Good thing I checked, because the 11:18 train isn’t actually running.
So now I’ve got five hours to kill in a town I’ve seen and seen again. It’s a nice town, sure, but I’ve seen it. I was so looking forward to climbing around the junkyard;
Ok, ok.
How about trying to get to one of the old dovecotes I saw in the distance early in yesterday’s hike. Yeah.
It’s hot today. And I’ve got all my stuff with me too, thank goodness I passed on buying a couple bottles of local wine. I can’t even change into my shorts because my jeans won’t fit into my pack. Overloaded.
It’s a frustrating first hour as I labor up the road, sweating, muttering, determined not to spend five hours in the train station or on some park bench. I spot the remembered dovecote, but it isn’t easy to get to. People around here seem much more concerned about random hikers crossing their land, and they don’t give the access there is where I live.
After a lot more walking on asphalt I come to where the road turns to dirt, away from the upper middle-class suburbia of eastern Figeac. The dovecote is on the south side of this road, frustratingly hidden be a ditch and a treacherous dry stone wall overgrown with weeds and small trees. It is a wall not to be breached. To the north it’s open, but there’s nothing interesting there. Just more gentlemens’ farms. I go on, hoping for a break in the hedge and there isn’t one but eventually I see something better.
A field of poppies in full bloom.
A carpet of red, dotted with white Queen Anne’s lace and yellow buttercups.

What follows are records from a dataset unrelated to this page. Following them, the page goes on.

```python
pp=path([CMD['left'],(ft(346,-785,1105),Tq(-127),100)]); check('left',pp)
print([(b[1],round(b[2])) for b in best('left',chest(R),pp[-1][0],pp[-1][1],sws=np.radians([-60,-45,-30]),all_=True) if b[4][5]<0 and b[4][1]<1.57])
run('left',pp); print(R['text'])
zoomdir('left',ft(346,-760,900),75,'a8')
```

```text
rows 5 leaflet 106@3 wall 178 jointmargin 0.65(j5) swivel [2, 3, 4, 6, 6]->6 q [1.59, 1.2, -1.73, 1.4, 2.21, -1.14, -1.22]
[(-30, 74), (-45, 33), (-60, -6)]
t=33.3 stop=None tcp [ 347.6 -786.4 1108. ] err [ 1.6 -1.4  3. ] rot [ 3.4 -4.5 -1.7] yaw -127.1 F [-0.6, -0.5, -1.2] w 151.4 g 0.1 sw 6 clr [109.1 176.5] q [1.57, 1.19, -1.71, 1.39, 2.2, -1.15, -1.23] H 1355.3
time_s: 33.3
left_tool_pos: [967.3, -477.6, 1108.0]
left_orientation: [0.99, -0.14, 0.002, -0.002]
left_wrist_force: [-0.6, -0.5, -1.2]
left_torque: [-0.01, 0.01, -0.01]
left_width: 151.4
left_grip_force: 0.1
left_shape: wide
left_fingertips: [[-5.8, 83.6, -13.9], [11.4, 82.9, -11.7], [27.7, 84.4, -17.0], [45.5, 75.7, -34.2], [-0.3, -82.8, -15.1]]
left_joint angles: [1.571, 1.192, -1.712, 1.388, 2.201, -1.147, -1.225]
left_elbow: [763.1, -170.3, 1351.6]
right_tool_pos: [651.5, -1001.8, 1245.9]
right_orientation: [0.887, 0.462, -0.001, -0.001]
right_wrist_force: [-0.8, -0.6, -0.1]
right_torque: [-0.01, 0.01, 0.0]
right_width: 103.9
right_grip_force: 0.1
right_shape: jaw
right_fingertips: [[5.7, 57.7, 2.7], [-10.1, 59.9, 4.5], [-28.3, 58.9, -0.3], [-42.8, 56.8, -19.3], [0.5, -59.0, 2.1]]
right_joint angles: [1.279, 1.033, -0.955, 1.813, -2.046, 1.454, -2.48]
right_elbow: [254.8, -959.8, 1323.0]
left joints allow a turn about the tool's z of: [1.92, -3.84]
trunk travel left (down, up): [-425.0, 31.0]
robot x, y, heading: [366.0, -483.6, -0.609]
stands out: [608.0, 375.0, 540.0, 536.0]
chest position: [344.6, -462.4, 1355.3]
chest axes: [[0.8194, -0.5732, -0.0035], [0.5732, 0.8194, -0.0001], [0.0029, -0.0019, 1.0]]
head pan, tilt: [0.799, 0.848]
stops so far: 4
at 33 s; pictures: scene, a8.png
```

It was certainly poppy season along the train tracks to Paris on Tuesday, but here I’ve only seen them a few here and there along fences and paths. They aren’t really wild flowers; they get sown for looks and occassionally cultivated in fields for their seeds, but you rarely see the hills covered in red depicted in paintings.

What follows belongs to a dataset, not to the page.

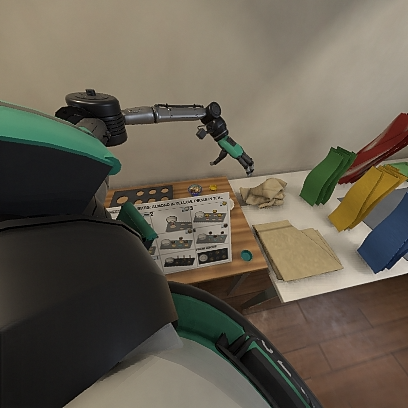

These are the first I’ve seen this season, and they’re magnificent. The junkyard will be there all year round but flower season is short.
Oh, and here’s a picturesquely ruined shepherd’s shelter, and there an old-fashioned fortress farm compound. And now a herd of perfect blond cows and their calves, one lone blackie in the group just to be different.

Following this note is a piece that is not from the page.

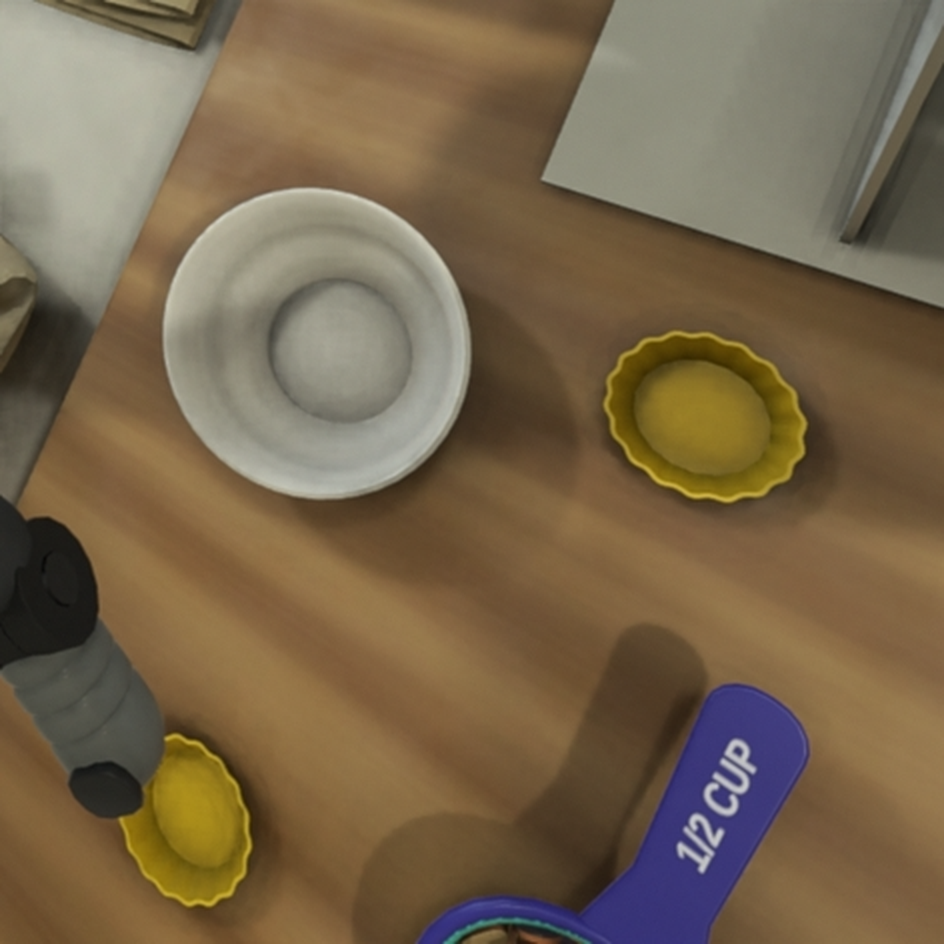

And lastly, just before my circle takes me back to the big road and more modern cinderblock housing: a dovecote in a freshly mown field. The hay is still lying about in sinuous rows, waiting to dry before bailing.
The dovecote sits there as it has for centuries, cared for, empty of doves now. Somebody makes sure to keep the weeds from taking hold between the grey stones piled one on the other with no mortar, only expertise to keep them together all this time. Let it go, and in just a decade it would be reduced to a shapeless heap under the growth of vines and roots.
I don’t enter the field to get the best angle of sun – the family seems to be home down the way and I’m not one to go knocking and asking. Perhaps I should be, but that’s not a step I’ll be taking today.
Back at the station with two hours to go. A long wait, but not long enough to do any more exploring, burdened as I am in the heat. When the empty 4-car train slides in from Capdenac I score a window that’s cleaner than most and settle in to finish the pretzels. Every stop, people get on. And more. At Aurillac we’re delayed by another train, half of whose passengers run across the quay to join us.
People are heading back to school and work in Clermont and Paris, having spent the long weekend with the folks in the country. The students all have very serious luggage full of clean laundry.
Another delay. Every seat is taken. People start to worry about catching the 6:51 to Paris. They miss it. The 7:27 will be very full tonight ! I walk home to my waiting cats.